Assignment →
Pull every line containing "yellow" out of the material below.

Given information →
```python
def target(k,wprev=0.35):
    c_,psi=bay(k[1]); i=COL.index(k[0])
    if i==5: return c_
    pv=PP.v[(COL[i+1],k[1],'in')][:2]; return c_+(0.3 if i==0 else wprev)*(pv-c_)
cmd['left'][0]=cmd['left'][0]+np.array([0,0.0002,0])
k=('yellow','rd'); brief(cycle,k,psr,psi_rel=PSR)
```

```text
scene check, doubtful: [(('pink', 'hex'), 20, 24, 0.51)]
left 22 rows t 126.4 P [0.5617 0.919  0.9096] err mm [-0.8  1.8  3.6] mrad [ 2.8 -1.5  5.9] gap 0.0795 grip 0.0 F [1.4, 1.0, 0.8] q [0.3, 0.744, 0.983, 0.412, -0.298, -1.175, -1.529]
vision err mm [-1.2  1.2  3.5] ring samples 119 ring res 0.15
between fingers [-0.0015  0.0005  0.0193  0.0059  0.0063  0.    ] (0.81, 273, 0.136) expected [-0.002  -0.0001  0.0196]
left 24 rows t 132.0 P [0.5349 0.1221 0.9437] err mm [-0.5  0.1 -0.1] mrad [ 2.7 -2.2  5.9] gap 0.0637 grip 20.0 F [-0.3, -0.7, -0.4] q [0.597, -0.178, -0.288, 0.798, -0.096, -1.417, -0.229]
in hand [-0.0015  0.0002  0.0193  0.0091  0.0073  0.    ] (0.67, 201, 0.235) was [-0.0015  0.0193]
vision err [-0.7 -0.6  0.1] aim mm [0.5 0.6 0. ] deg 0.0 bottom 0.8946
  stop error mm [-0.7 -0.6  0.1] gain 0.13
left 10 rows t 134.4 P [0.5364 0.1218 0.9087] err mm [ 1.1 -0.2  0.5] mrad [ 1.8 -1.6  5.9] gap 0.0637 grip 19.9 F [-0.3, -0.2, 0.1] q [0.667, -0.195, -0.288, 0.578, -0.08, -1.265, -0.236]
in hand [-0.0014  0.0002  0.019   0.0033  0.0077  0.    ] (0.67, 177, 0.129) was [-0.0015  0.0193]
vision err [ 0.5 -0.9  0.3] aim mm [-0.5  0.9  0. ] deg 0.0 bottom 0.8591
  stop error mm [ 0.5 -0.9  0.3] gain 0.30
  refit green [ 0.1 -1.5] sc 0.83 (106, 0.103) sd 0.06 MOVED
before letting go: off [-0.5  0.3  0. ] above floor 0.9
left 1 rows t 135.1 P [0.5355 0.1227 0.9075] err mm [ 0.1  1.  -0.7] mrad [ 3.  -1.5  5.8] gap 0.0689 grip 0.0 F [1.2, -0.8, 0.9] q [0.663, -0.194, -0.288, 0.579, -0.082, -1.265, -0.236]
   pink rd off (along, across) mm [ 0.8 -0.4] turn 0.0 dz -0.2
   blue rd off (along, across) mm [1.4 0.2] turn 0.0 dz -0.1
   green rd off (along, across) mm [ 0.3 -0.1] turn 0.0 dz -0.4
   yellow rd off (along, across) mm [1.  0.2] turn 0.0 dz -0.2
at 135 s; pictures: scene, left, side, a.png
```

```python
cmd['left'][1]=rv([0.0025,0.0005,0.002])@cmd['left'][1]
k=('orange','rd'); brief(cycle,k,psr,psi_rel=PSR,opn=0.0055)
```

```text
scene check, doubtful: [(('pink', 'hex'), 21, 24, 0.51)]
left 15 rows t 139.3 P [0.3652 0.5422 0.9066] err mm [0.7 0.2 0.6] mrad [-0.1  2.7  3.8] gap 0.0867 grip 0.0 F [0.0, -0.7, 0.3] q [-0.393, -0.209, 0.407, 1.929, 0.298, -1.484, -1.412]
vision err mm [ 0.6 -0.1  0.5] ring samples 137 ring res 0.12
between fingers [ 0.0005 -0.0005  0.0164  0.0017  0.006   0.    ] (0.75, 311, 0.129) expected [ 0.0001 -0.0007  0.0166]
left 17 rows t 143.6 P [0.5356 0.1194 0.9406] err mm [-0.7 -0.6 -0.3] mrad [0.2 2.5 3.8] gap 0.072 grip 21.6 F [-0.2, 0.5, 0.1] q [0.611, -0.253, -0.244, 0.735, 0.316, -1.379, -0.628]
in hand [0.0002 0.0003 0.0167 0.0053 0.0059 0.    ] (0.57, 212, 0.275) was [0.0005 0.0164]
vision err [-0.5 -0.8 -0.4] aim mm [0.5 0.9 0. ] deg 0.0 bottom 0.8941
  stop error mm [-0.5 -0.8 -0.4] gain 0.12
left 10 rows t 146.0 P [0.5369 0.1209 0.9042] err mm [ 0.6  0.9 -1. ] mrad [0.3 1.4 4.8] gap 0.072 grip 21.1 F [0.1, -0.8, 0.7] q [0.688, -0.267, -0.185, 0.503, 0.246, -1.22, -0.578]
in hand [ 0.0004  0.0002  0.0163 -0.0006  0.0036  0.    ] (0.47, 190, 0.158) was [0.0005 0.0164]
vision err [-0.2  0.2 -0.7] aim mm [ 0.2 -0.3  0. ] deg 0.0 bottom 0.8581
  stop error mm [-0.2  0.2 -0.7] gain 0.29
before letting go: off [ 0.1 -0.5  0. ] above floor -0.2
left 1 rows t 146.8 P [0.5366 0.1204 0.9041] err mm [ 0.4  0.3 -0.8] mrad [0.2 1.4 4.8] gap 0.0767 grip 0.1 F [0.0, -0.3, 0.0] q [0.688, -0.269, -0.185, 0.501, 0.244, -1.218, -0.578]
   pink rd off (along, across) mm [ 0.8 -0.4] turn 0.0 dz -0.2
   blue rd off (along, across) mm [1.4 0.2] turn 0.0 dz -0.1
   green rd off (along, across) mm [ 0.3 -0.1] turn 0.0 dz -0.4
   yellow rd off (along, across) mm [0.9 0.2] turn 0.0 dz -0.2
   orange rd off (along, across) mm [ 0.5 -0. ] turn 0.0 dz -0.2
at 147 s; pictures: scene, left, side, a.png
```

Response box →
k=('yellow','rd'); brief(cycle,k,psr,psi_rel=PSR)
   yellow rd off (along, across) mm [1.  0.2] turn 0.0 dz -0.2
   yellow rd off (along, across) mm [0.9 0.2] turn 0.0 dz -0.2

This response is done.